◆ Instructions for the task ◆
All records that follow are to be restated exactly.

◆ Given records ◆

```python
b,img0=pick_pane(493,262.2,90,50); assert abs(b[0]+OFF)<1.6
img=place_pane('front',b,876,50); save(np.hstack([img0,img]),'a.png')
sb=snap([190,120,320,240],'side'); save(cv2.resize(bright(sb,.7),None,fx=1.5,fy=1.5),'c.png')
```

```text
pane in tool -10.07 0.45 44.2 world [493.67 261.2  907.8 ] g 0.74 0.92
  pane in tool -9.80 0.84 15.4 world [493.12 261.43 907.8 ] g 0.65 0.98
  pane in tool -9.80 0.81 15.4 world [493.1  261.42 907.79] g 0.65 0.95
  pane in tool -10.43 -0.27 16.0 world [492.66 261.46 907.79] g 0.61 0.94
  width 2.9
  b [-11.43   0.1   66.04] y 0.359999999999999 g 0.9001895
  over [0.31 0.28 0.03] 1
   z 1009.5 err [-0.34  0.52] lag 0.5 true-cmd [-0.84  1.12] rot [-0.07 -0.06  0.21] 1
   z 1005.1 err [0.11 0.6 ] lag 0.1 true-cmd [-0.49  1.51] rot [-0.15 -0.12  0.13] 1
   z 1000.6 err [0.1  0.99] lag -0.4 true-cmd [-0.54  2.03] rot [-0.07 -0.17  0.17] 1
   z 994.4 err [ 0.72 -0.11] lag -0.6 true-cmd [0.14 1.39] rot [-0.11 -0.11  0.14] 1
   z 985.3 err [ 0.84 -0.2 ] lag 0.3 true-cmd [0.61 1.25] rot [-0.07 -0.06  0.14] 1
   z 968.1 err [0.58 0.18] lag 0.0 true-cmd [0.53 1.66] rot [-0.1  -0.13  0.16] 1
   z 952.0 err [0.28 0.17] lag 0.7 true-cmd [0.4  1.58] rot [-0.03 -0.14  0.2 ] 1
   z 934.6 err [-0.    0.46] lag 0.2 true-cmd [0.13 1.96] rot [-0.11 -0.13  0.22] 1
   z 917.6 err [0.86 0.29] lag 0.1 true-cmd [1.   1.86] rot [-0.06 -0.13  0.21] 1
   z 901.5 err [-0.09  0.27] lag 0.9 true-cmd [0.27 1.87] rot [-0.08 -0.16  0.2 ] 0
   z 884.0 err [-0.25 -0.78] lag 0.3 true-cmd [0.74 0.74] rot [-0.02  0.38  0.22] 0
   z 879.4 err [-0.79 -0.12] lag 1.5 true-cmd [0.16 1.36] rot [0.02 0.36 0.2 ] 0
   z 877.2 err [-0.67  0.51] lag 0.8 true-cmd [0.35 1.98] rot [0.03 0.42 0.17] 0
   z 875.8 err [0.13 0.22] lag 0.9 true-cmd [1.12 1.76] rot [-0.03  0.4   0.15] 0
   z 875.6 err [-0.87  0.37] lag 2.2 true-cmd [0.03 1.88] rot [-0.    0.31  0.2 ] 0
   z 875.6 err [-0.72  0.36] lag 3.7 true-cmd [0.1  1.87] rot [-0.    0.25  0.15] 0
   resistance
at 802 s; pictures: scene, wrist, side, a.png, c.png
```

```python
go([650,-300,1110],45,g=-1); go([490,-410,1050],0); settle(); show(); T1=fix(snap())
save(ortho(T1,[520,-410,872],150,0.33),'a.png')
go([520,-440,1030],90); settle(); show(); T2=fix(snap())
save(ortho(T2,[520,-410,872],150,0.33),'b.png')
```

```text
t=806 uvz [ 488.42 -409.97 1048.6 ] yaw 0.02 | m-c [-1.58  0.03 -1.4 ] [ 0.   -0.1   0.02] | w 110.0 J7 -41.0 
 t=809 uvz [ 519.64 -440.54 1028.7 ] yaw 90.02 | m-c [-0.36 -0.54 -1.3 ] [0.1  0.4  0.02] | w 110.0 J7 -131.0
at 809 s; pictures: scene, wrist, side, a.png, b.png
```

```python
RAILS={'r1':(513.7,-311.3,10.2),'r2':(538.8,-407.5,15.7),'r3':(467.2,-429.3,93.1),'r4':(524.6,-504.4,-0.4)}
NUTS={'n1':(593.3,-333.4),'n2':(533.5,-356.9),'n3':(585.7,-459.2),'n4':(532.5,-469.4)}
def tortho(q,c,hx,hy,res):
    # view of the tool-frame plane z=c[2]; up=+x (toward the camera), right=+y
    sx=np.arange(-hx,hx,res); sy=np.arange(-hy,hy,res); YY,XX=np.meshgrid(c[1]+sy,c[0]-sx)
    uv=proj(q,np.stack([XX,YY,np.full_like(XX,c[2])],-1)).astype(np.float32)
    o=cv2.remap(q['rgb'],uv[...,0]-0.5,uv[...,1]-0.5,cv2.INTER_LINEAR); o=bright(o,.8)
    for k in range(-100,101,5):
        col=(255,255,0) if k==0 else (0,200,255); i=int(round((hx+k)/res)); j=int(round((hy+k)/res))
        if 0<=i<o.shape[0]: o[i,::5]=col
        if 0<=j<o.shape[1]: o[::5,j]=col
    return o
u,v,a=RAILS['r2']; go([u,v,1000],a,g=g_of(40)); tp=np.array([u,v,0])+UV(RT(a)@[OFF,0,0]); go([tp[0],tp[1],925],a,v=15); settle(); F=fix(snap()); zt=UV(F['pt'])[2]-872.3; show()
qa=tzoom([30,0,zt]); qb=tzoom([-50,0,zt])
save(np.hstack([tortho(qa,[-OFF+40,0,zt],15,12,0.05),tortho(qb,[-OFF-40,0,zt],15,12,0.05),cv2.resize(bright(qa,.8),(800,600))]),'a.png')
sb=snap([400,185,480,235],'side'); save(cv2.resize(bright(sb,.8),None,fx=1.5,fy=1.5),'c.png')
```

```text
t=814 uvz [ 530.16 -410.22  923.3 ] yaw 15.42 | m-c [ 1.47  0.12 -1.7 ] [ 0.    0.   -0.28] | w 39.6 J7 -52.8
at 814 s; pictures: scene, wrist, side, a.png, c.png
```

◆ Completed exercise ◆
```python
b,img0=pick_pane(493,262.2,90,50); assert abs(b[0]+OFF)<1.6
img=place_pane('front',b,876,50); save(np.hstack([img0,img]),'a.png')
sb=snap([190,120,320,240],'side'); save(cv2.resize(bright(sb,.7),None,fx=1.5,fy=1.5),'c.png')
```

```text
pane in tool -10.07 0.45 44.2 world [493.67 261.2  907.8 ] g 0.74 0.92
  pane in tool -9.80 0.84 15.4 world [493.12 261.43 907.8 ] g 0.65 0.98
  pane in tool -9.80 0.81 15.4 world [493.1  261.42 907.79] g 0.65 0.95
  pane in tool -10.43 -0.27 16.0 world [492.66 261.46 907.79] g 0.61 0.94
  width 2.9
  b [-11.43   0.1   66.04] y 0.359999999999999 g 0.9001895
  over [0.31 0.28 0.03] 1
   z 1009.5 err [-0.34  0.52] lag 0.5 true-cmd [-0.84  1.12] rot [-0.07 -0.06  0.21] 1
   z 1005.1 err [0.11 0.6 ] lag 0.1 true-cmd [-0.49  1.51] rot [-0.15 -0.12  0.13] 1
   z 1000.6 err [0.1  0.99] lag -0.4 true-cmd [-0.54  2.03] rot [-0.07 -0.17  0.17] 1
   z 994.4 err [ 0.72 -0.11] lag -0.6 true-cmd [0.14 1.39] rot [-0.11 -0.11  0.14] 1
   z 985.3 err [ 0.84 -0.2 ] lag 0.3 true-cmd [0.61 1.25] rot [-0.07 -0.06  0.14] 1
   z 968.1 err [0.58 0.18] lag 0.0 true-cmd [0.53 1.66] rot [-0.1  -0.13  0.16] 1
   z 952.0 err [0.28 0.17] lag 0.7 true-cmd [0.4  1.58] rot [-0.03 -0.14  0.2 ] 1
   z 934.6 err [-0.    0.46] lag 0.2 true-cmd [0.13 1.96] rot [-0.11 -0.13  0.22] 1
   z 917.6 err [0.86 0.29] lag 0.1 true-cmd [1.   1.86] rot [-0.06 -0.13  0.21] 1
   z 901.5 err [-0.09  0.27] lag 0.9 true-cmd [0.27 1.87] rot [-0.08 -0.16  0.2 ] 0
   z 884.0 err [-0.25 -0.78] lag 0.3 true-cmd [0.74 0.74] rot [-0.02  0.38  0.22] 0
   z 879.4 err [-0.79 -0.12] lag 1.5 true-cmd [0.16 1.36] rot [0.02 0.36 0.2 ] 0
   z 877.2 err [-0.67  0.51] lag 0.8 true-cmd [0.35 1.98] rot [0.03 0.42 0.17] 0
   z 875.8 err [0.13 0.22] lag 0.9 true-cmd [1.12 1.76] rot [-0.03  0.4   0.15] 0
   z 875.6 err [-0.87  0.37] lag 2.2 true-cmd [0.03 1.88] rot [-0.    0.31  0.2 ] 0
   z 875.6 err [-0.72  0.36] lag 3.7 true-cmd [0.1  1.87] rot [-0.    0.25  0.15] 0
   resistance
at 802 s; pictures: scene, wrist, side, a.png, c.png
```

```python
go([650,-300,1110],45,g=-1); go([490,-410,1050],0); settle(); show(); T1=fix(snap())
save(ortho(T1,[520,-410,872],150,0.33),'a.png')
go([520,-440,1030],90); settle(); show(); T2=fix(snap())
save(ortho(T2,[520,-410,872],150,0.33),'b.png')
```

```text
t=806 uvz [ 488.42 -409.97 1048.6 ] yaw 0.02 | m-c [-1.58  0.03 -1.4 ] [ 0.   -0.1   0.02] | w 110.0 J7 -41.0 
 t=809 uvz [ 519.64 -440.54 1028.7 ] yaw 90.02 | m-c [-0.36 -0.54 -1.3 ] [0.1  0.4  0.02] | w 110.0 J7 -131.0
at 809 s; pictures: scene, wrist, side, a.png, b.png
```

```python
RAILS={'r1':(513.7,-311.3,10.2),'r2':(538.8,-407.5,15.7),'r3':(467.2,-429.3,93.1),'r4':(524.6,-504.4,-0.4)}
NUTS={'n1':(593.3,-333.4),'n2':(533.5,-356.9),'n3':(585.7,-459.2),'n4':(532.5,-469.4)}
def tortho(q,c,hx,hy,res):
    # view of the tool-frame plane z=c[2]; up=+x (toward the camera), right=+y
    sx=np.arange(-hx,hx,res); sy=np.arange(-hy,hy,res); YY,XX=np.meshgrid(c[1]+sy,c[0]-sx)
    uv=proj(q,np.stack([XX,YY,np.full_like(XX,c[2])],-1)).astype(np.float32)
    o=cv2.remap(q['rgb'],uv[...,0]-0.5,uv[...,1]-0.5,cv2.INTER_LINEAR); o=bright(o,.8)
    for k in range(-100,101,5):
        col=(255,255,0) if k==0 else (0,200,255); i=int(round((hx+k)/res)); j=int(round((hy+k)/res))
        if 0<=i<o.shape[0]: o[i,::5]=col
        if 0<=j<o.shape[1]: o[::5,j]=col
    return o
u,v,a=RAILS['r2']; go([u,v,1000],a,g=g_of(40)); tp=np.array([u,v,0])+UV(RT(a)@[OFF,0,0]); go([tp[0],tp[1],925],a,v=15); settle(); F=fix(snap()); zt=UV(F['pt'])[2]-872.3; show()
qa=tzoom([30,0,zt]); qb=tzoom([-50,0,zt])
save(np.hstack([tortho(qa,[-OFF+40,0,zt],15,12,0.05),tortho(qb,[-OFF-40,0,zt],15,12,0.05),cv2.resize(bright(qa,.8),(800,600))]),'a.png')
sb=snap([400,185,480,235],'side'); save(cv2.resize(bright(sb,.8),None,fx=1.5,fy=1.5),'c.png')
```

```text
t=814 uvz [ 530.16 -410.22  923.3 ] yaw 15.42 | m-c [ 1.47  0.12 -1.7 ] [ 0.    0.   -0.28] | w 39.6 J7 -52.8
at 814 s; pictures: scene, wrist, side, a.png, c.png
```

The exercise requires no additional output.